After performing methylation analysis on the genetic makeup of a group of patients, researchers discovered that breast mucinous tumors exhibit a distinct methylation pattern compared to normal breast tissue and similar tumors.
A group of Australian scientists has identified new biomarkers for mucinous breast tumors, opening up new possibilities for treating patients with these rare and hard-to-diagnose breast tumors.
Women should undergo regular screening to detect breast cancer early. (Photo: Getty Images)
In a study published on February 1 in the Journal of Pathology, scientists at the Garvan Institute of Medical Research improved a DNA methylation machine to differentiate mucinous breast tumors from other types of tumors.
Comprising less than 1% of all breast cancer cases, mucinous tumors are mostly benign, yet 10% can be malignant. Due to limited understanding of the molecular structure of this rare tumor, current diagnostic methods primarily rely on tissue examination.
According to scientist Ruth Pidsley from the Garvan Institute and lead author of the study, the current method for diagnosing mucinous breast tumors involves analyzing cellular characteristics under a microscope. However, this technique can lead to misdiagnosis as a fibroepithelial tumor, sarcoma (a type of cancer that begins in the connective tissues), or atypical lobular carcinoma.
While these tumor types may appear similar, they exhibit different growth rates, prognosis, and treatment pathways.
Pidsley noted that an epigenetic approach focusing on analyzing DNA methylation patterns would provide new insights for traditional pathology studies.

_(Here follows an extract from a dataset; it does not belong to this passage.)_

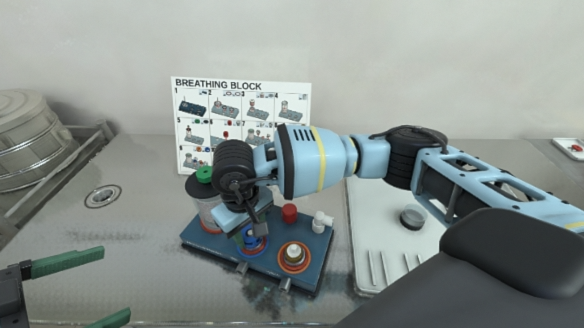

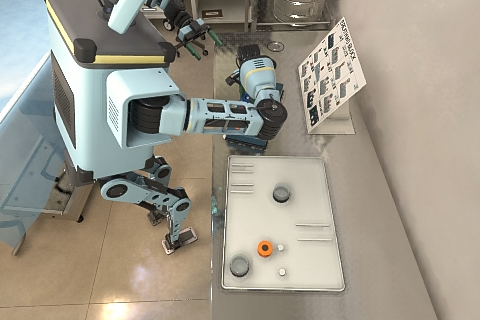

After conducting whole-genome methylation analysis on a group of 33 patients, the research team found that mucinous breast tumors have a unique methylation process compared to normal breast tissue and similar tumor types.

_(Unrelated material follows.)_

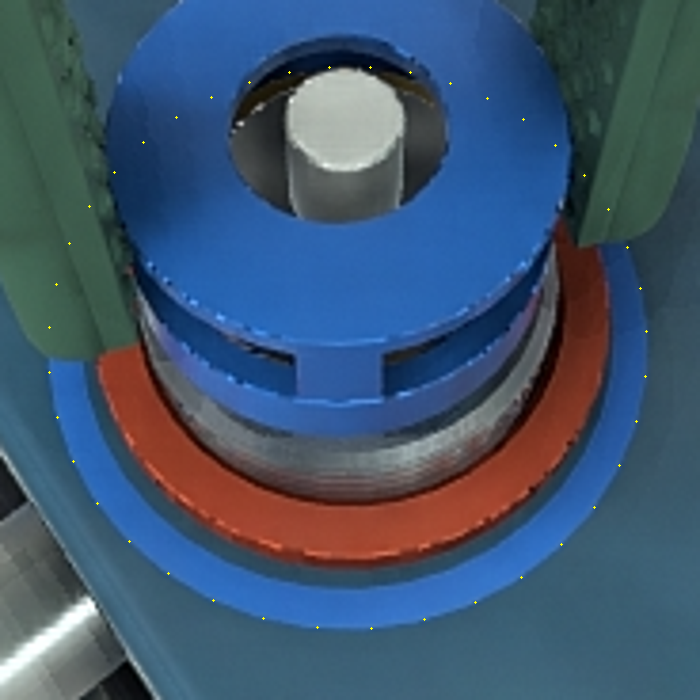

Additionally, they identified 53 different methylation regions that could be used to distinguish malignant mucinous breast tumors from benign cases, while also developing a machine learning algorithm for classification.
Scientist Susan Clark, co-author and head of the Cancer Epigenetics Laboratory at Garvan, stated that disruptions in the epigenetic process, such as DNA methylation patterns, serve as cancer identifiers. This signature can vary significantly among different cancer types.
According to this scientist, by leveraging advanced epigenetic technologies such as digital PCR methods using droplet systems, the next step will be to conduct sensitive epigenetic-based PCR tests to detect mucinous breast tumors.
In the future, this may become a standard method used in laboratories.